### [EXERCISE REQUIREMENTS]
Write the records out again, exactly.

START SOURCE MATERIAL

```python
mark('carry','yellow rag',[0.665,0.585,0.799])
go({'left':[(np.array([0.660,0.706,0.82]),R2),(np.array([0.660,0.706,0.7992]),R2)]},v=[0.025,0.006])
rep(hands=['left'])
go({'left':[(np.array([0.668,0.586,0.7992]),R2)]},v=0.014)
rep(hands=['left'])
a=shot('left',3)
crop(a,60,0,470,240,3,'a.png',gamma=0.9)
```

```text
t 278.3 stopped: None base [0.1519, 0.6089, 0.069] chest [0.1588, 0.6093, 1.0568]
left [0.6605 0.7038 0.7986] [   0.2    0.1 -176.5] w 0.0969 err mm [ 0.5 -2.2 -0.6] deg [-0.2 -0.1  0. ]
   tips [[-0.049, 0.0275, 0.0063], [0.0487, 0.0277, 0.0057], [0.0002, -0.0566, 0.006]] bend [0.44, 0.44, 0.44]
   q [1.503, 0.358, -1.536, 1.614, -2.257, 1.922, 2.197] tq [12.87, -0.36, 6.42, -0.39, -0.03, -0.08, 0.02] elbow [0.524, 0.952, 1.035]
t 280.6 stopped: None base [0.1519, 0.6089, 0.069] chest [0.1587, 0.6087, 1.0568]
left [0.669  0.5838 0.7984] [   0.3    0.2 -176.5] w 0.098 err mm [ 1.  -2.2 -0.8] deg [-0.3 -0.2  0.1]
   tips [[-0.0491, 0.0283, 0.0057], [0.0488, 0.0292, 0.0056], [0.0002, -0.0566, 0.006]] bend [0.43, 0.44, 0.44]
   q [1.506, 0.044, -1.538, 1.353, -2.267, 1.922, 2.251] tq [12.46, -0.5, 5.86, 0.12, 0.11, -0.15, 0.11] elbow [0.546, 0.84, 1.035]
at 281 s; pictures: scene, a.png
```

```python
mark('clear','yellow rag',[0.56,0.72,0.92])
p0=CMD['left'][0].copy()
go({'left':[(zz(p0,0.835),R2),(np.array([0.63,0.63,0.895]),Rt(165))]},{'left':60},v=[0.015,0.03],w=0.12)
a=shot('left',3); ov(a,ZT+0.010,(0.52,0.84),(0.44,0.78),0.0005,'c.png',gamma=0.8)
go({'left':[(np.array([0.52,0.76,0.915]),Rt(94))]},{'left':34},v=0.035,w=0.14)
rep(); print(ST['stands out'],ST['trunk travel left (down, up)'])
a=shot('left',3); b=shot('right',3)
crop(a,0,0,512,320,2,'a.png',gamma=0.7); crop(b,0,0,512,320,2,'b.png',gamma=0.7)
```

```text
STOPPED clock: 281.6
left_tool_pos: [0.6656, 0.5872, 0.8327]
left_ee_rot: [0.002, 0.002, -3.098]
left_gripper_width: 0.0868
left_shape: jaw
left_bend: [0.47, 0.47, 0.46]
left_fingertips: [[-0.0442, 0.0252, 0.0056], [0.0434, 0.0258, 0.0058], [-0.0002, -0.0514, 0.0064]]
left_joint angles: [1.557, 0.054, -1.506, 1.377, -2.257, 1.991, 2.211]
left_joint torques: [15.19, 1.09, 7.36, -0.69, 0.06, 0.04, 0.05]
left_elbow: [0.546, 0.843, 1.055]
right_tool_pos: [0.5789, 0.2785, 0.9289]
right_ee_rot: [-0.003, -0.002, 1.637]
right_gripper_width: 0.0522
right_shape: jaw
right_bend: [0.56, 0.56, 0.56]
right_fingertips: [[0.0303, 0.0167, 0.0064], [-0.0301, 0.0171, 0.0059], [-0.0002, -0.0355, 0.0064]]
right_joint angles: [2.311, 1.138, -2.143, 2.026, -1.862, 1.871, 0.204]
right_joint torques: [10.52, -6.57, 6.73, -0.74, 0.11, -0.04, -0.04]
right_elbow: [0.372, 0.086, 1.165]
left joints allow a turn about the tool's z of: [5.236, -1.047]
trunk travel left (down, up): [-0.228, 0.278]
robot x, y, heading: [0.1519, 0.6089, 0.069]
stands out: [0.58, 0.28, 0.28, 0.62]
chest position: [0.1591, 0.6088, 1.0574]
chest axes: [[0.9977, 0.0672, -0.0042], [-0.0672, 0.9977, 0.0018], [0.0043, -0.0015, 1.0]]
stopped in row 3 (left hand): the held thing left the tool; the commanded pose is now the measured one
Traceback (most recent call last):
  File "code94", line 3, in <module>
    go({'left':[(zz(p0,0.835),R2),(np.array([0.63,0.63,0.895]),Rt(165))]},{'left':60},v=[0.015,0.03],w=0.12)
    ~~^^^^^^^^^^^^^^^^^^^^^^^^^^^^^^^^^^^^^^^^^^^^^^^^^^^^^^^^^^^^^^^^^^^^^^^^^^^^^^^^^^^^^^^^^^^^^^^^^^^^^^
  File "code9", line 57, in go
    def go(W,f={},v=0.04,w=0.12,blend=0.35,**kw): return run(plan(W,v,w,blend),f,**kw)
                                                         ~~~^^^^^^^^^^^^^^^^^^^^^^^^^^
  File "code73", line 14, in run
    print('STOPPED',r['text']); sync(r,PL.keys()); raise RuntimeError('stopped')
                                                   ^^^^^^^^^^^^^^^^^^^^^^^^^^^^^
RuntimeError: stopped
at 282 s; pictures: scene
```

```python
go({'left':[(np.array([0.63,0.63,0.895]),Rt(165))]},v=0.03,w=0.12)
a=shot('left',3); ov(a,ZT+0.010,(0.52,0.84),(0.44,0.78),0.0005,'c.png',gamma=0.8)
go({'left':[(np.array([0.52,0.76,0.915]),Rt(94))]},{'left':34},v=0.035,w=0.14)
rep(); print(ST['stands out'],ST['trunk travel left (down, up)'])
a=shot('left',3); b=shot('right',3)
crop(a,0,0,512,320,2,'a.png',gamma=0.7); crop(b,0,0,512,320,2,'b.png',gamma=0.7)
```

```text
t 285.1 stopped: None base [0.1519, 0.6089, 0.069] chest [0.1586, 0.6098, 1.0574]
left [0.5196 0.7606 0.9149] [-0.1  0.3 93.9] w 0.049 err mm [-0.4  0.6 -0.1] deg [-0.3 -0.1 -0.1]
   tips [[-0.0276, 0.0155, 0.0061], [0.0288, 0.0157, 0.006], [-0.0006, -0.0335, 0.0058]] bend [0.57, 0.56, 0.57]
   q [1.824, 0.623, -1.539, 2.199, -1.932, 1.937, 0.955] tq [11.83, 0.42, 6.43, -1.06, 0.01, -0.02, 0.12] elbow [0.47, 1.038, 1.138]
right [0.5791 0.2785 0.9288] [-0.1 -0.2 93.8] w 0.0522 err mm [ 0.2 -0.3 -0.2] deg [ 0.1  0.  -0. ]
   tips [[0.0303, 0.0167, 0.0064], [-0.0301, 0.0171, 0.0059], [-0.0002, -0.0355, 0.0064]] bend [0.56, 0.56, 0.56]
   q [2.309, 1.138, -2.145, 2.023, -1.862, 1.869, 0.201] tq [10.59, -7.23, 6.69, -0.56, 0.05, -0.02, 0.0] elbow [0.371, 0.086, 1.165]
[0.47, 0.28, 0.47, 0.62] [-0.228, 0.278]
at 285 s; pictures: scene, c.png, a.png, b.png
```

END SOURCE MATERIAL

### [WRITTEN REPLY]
```python
mark('carry','yellow rag',[0.665,0.585,0.799])
go({'left':[(np.array([0.660,0.706,0.82]),R2),(np.array([0.660,0.706,0.7992]),R2)]},v=[0.025,0.006])
rep(hands=['left'])
go({'left':[(np.array([0.668,0.586,0.7992]),R2)]},v=0.014)
rep(hands=['left'])
a=shot('left',3)
crop(a,60,0,470,240,3,'a.png',gamma=0.9)
```

```text
t 278.3 stopped: None base [0.1519, 0.6089, 0.069] chest [0.1588, 0.6093, 1.0568]
left [0.6605 0.7038 0.7986] [   0.2    0.1 -176.5] w 0.0969 err mm [ 0.5 -2.2 -0.6] deg [-0.2 -0.1  0. ]
   tips [[-0.049, 0.0275, 0.0063], [0.0487, 0.0277, 0.0057], [0.0002, -0.0566, 0.006]] bend [0.44, 0.44, 0.44]
   q [1.503, 0.358, -1.536, 1.614, -2.257, 1.922, 2.197] tq [12.87, -0.36, 6.42, -0.39, -0.03, -0.08, 0.02] elbow [0.524, 0.952, 1.035]
t 280.6 stopped: None base [0.1519, 0.6089, 0.069] chest [0.1587, 0.6087, 1.0568]
left [0.669  0.5838 0.7984] [   0.3    0.2 -176.5] w 0.098 err mm [ 1.  -2.2 -0.8] deg [-0.3 -0.2  0.1]
   tips [[-0.0491, 0.0283, 0.0057], [0.0488, 0.0292, 0.0056], [0.0002, -0.0566, 0.006]] bend [0.43, 0.44, 0.44]
   q [1.506, 0.044, -1.538, 1.353, -2.267, 1.922, 2.251] tq [12.46, -0.5, 5.86, 0.12, 0.11, -0.15, 0.11] elbow [0.546, 0.84, 1.035]
at 281 s; pictures: scene, a.png
```

```python
mark('clear','yellow rag',[0.56,0.72,0.92])
p0=CMD['left'][0].copy()
go({'left':[(zz(p0,0.835),R2),(np.array([0.63,0.63,0.895]),Rt(165))]},{'left':60},v=[0.015,0.03],w=0.12)
a=shot('left',3); ov(a,ZT+0.010,(0.52,0.84),(0.44,0.78),0.0005,'c.png',gamma=0.8)
go({'left':[(np.array([0.52,0.76,0.915]),Rt(94))]},{'left':34},v=0.035,w=0.14)
rep(); print(ST['stands out'],ST['trunk travel left (down, up)'])
a=shot('left',3); b=shot('right',3)
crop(a,0,0,512,320,2,'a.png',gamma=0.7); crop(b,0,0,512,320,2,'b.png',gamma=0.7)
```

```text
STOPPED clock: 281.6
left_tool_pos: [0.6656, 0.5872, 0.8327]
left_ee_rot: [0.002, 0.002, -3.098]
left_gripper_width: 0.0868
left_shape: jaw
left_bend: [0.47, 0.47, 0.46]
left_fingertips: [[-0.0442, 0.0252, 0.0056], [0.0434, 0.0258, 0.0058], [-0.0002, -0.0514, 0.0064]]
left_joint angles: [1.557, 0.054, -1.506, 1.377, -2.257, 1.991, 2.211]
left_joint torques: [15.19, 1.09, 7.36, -0.69, 0.06, 0.04, 0.05]
left_elbow: [0.546, 0.843, 1.055]
right_tool_pos: [0.5789, 0.2785, 0.9289]
right_ee_rot: [-0.003, -0.002, 1.637]
right_gripper_width: 0.0522
right_shape: jaw
right_bend: [0.56, 0.56, 0.56]
right_fingertips: [[0.0303, 0.0167, 0.0064], [-0.0301, 0.0171, 0.0059], [-0.0002, -0.0355, 0.0064]]
right_joint angles: [2.311, 1.138, -2.143, 2.026, -1.862, 1.871, 0.204]
right_joint torques: [10.52, -6.57, 6.73, -0.74, 0.11, -0.04, -0.04]
right_elbow: [0.372, 0.086, 1.165]
left joints allow a turn about the tool's z of: [5.236, -1.047]
trunk travel left (down, up): [-0.228, 0.278]
robot x, y, heading: [0.1519, 0.6089, 0.069]
stands out: [0.58, 0.28, 0.28, 0.62]
chest position: [0.1591, 0.6088, 1.0574]
chest axes: [[0.9977, 0.0672, -0.0042], [-0.0672, 0.9977, 0.0018], [0.0043, -0.0015, 1.0]]
stopped in row 3 (left hand): the held thing left the tool; the commanded pose is now the measured one
Traceback (most recent call last):
  File "code94", line 3, in <module>
    go({'left':[(zz(p0,0.835),R2),(np.array([0.63,0.63,0.895]),Rt(165))]},{'left':60},v=[0.015,0.03],w=0.12)
    ~~^^^^^^^^^^^^^^^^^^^^^^^^^^^^^^^^^^^^^^^^^^^^^^^^^^^^^^^^^^^^^^^^^^^^^^^^^^^^^^^^^^^^^^^^^^^^^^^^^^^^^^
  File "code9", line 57, in go
    def go(W,f={},v=0.04,w=0.12,blend=0.35,**kw): return run(plan(W,v,w,blend),f,**kw)
                                                         ~~~^^^^^^^^^^^^^^^^^^^^^^^^^^
  File "code73", line 14, in run
    print('STOPPED',r['text']); sync(r,PL.keys()); raise RuntimeError('stopped')
                                                   ^^^^^^^^^^^^^^^^^^^^^^^^^^^^^
RuntimeError: stopped
at 282 s; pictures: scene
```

```python
go({'left':[(np.array([0.63,0.63,0.895]),Rt(165))]},v=0.03,w=0.12)
a=shot('left',3); ov(a,ZT+0.010,(0.52,0.84),(0.44,0.78),0.0005,'c.png',gamma=0.8)
go({'left':[(np.array([0.52,0.76,0.915]),Rt(94))]},{'left':34},v=0.035,w=0.14)
rep(); print(ST['stands out'],ST['trunk travel left (down, up)'])
a=shot('left',3); b=shot('right',3)
crop(a,0,0,512,320,2,'a.png',gamma=0.7); crop(b,0,0,512,320,2,'b.png',gamma=0.7)
```

```text
t 285.1 stopped: None base [0.1519, 0.6089, 0.069] chest [0.1586, 0.6098, 1.0574]
left [0.5196 0.7606 0.9149] [-0.1  0.3 93.9] w 0.049 err mm [-0.4  0.6 -0.1] deg [-0.3 -0.1 -0.1]
   tips [[-0.0276, 0.0155, 0.0061], [0.0288, 0.0157, 0.006], [-0.0006, -0.0335, 0.0058]] bend [0.57, 0.56, 0.57]
   q [1.824, 0.623, -1.539, 2.199, -1.932, 1.937, 0.955] tq [11.83, 0.42, 6.43, -1.06, 0.01, -0.02, 0.12] elbow [0.47, 1.038, 1.138]
right [0.5791 0.2785 0.9288] [-0.1 -0.2 93.8] w 0.0522 err mm [ 0.2 -0.3 -0.2] deg [ 0.1  0.  -0. ]
   tips [[0.0303, 0.0167, 0.0064], [-0.0301, 0.0171, 0.0059], [-0.0002, -0.0355, 0.0064]] bend [0.56, 0.56, 0.56]
   q [2.309, 1.138, -2.145, 2.023, -1.862, 1.869, 0.201] tq [10.59, -7.23, 6.69, -0.56, 0.05, -0.02, 0.0] elbow [0.371, 0.086, 1.165]
[0.47, 0.28, 0.47, 0.62] [-0.228, 0.278]
at 285 s; pictures: scene, c.png, a.png, b.png
```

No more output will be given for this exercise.